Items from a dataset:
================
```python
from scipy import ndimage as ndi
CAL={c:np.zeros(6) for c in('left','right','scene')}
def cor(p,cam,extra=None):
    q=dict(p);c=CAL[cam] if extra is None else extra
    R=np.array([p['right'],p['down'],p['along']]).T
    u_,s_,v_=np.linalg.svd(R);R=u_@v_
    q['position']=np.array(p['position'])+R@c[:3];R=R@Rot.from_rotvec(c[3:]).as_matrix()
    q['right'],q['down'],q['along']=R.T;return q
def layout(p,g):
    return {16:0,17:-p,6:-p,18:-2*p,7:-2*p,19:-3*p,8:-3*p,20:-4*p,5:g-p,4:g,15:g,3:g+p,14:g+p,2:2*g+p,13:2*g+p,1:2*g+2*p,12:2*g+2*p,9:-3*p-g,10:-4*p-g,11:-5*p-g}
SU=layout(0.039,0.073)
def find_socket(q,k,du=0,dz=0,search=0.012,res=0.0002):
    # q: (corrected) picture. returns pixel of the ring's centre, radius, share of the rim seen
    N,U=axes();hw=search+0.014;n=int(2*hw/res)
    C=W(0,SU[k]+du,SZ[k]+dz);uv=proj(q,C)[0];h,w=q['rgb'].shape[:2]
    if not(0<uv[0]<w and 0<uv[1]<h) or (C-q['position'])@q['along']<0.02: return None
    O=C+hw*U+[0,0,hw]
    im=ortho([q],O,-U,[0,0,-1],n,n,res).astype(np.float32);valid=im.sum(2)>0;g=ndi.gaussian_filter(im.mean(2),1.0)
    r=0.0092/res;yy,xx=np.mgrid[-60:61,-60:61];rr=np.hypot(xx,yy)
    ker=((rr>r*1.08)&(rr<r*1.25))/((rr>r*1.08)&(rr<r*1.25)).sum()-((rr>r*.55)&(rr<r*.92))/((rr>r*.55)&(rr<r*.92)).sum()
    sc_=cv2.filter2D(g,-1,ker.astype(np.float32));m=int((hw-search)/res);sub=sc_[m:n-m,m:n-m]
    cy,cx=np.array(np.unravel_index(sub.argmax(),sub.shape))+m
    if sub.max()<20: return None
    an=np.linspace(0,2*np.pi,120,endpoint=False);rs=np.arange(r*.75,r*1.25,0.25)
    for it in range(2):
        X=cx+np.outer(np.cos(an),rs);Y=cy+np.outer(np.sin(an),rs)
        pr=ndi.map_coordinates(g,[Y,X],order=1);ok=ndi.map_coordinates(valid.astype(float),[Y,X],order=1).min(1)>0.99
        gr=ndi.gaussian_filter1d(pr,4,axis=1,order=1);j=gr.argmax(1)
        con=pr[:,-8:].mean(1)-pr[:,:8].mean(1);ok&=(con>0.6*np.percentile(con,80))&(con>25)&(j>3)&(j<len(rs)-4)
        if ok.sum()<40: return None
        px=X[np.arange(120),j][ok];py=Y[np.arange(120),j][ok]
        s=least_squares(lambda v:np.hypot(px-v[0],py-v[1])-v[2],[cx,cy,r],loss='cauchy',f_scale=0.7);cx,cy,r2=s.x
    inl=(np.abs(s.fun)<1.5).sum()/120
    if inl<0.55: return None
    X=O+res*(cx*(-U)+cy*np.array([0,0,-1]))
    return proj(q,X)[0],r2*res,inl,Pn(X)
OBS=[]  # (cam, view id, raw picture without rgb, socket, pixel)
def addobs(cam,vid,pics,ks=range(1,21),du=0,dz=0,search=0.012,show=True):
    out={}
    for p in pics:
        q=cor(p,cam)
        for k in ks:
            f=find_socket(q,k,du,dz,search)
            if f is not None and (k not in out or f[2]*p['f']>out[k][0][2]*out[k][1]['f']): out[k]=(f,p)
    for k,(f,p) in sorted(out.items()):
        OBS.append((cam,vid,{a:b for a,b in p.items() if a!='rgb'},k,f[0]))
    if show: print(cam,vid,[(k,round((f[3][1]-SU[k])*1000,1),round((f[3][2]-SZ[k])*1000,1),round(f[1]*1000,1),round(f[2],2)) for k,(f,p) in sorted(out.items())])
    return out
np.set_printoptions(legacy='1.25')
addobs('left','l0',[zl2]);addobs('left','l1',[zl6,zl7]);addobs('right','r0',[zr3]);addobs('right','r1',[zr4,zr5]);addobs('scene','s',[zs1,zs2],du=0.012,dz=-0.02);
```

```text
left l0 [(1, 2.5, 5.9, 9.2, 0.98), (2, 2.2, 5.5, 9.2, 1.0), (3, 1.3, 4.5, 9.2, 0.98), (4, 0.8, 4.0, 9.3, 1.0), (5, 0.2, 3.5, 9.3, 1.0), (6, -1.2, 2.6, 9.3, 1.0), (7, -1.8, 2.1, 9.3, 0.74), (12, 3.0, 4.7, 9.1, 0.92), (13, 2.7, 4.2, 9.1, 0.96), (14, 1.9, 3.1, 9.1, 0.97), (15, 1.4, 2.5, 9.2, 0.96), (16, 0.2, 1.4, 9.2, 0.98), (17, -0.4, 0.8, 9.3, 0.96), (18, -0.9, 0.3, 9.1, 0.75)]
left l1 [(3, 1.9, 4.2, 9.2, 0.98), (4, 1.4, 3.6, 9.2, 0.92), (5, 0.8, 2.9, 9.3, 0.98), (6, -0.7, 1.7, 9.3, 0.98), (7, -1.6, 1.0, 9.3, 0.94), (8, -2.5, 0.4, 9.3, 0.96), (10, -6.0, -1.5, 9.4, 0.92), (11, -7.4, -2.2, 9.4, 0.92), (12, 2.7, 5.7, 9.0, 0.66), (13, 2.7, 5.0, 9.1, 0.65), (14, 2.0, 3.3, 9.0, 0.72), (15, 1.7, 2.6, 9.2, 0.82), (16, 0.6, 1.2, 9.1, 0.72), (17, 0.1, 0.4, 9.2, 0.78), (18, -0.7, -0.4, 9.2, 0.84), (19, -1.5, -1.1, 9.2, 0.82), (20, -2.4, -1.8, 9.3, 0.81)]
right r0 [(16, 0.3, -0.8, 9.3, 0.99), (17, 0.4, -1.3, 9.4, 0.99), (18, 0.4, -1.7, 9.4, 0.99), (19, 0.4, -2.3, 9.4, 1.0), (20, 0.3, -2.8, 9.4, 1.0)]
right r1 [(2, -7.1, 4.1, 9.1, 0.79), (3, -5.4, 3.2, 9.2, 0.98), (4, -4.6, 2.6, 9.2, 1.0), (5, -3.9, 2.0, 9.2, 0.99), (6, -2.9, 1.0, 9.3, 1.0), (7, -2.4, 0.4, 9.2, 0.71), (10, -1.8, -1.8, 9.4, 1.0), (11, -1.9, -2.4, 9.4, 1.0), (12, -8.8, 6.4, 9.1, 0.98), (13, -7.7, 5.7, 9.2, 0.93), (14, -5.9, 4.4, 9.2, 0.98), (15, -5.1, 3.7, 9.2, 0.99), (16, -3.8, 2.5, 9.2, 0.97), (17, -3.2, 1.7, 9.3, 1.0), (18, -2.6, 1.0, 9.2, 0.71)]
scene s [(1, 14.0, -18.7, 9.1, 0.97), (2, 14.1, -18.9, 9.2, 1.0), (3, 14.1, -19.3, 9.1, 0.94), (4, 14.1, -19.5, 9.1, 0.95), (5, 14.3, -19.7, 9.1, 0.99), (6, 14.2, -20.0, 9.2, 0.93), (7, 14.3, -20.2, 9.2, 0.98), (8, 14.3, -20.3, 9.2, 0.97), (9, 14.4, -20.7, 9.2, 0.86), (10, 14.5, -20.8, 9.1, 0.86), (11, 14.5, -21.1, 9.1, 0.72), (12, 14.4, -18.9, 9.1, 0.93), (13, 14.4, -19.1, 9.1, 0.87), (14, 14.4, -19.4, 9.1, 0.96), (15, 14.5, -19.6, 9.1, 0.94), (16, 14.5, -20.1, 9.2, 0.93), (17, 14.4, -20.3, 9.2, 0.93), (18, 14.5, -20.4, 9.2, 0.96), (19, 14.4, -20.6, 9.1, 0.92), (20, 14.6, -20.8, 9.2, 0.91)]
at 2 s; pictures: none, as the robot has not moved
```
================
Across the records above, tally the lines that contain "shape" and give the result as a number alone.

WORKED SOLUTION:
2